仮想通貨取引所Coinealは、ブロックチェーンセキュリティ企業CYBR(以下、CYBR社)のIEOを中止した。ブロックチェーンメディアTHE Blockが7月29日付で報じている。CYBR社は、CoinealがIEOの販売数を虚偽に表示し、上場にかかった取引所手数料を欺いたと主張している。
IEOは、新規に発行したトークンを取引所に委託し、取引所が販売することによってIEOを企画したプロジェクトチームが資金調達する方法だ。CoinealとCYBR社によっておこなわれたIEOでは、CYBR社がCoinealへ上場手数料として11.5 BTC(約76,590米ドル)を支払いトークン販売が開始された。当初はトークン供給量の約40%にあたる約210万米ドル分の売上高を記録したものの、IEO終了時にはトークン供給量の56.56%の販売にとどまったという。
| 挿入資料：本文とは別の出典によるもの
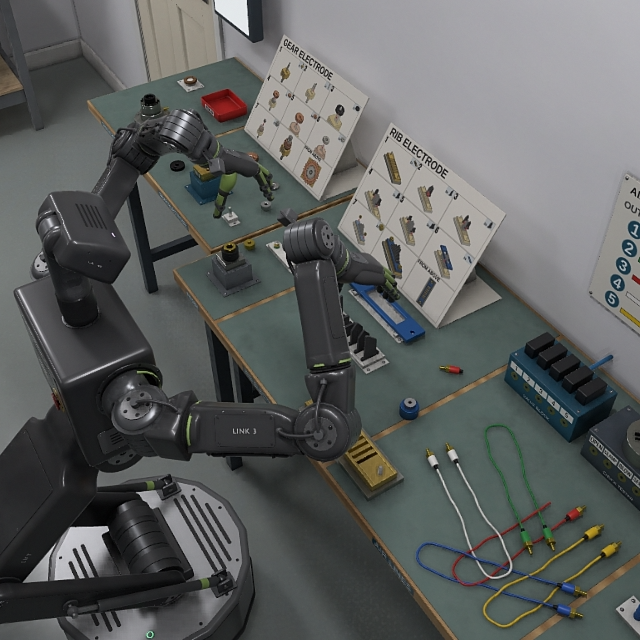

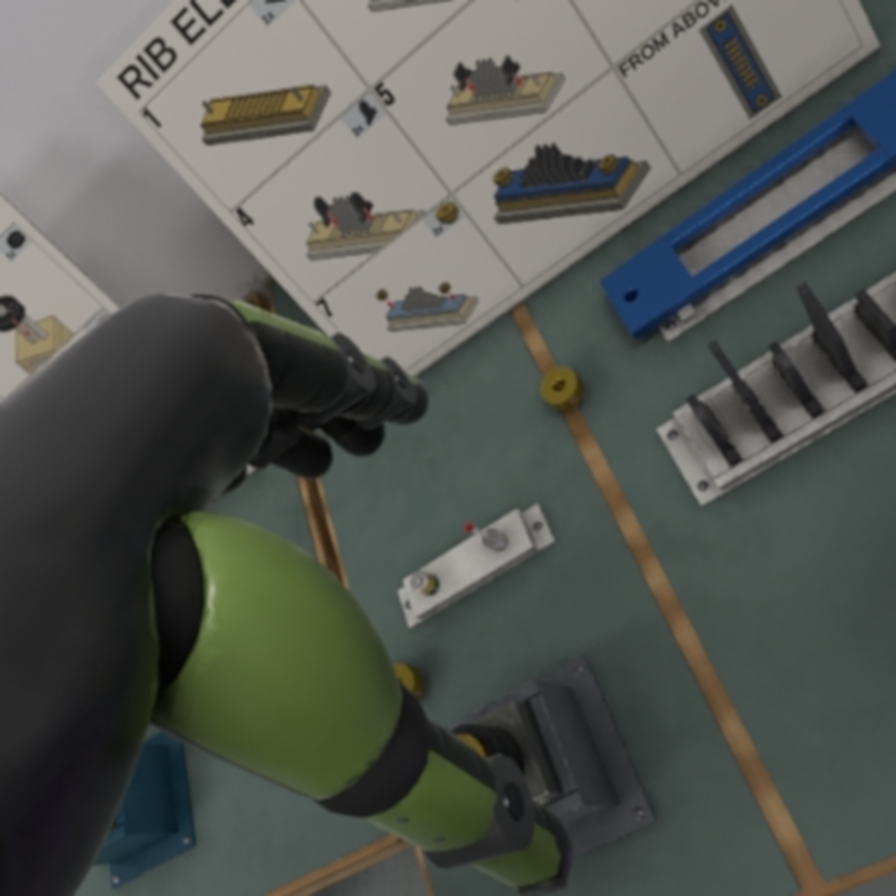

THE BLOCKによると、CYBR社がこの結果に対して疑問を投げかけ、IEO調達額の資金の交換を求めたところ、CoinealはCYBR社のトークン上場を取り下げトークン購入者へ返金を行うことを発表したとしている。最終的にCYBR社は上場手数料として11.5BTCを支払ったのみで、IEOから資金を調達することはなかったという。
IEOは、ICOとは違って取引上場があらかじめ決まっていることやトークン購入者も利用しやすい環境で売買ができるなど、ICOに代わる資金調達手段として注目を集めていた。しかし、今回の報道により、IEOのプロセスには不透明な部分が多分にあり、ICO同様に依然として何かしらの虚偽が起きている可能性を払拭できないという実態が明らかとなった。もちろん、事前にトークンの上場が決定していることやマーケティング戦略の一環として、IEOが進んでいくことは想像に難くない。規制も定まらない現状では、仮想通貨投資家はさまざまな可能性を考慮して自衛の対策を怠らず、投資判断を行うことが求められていくだろう。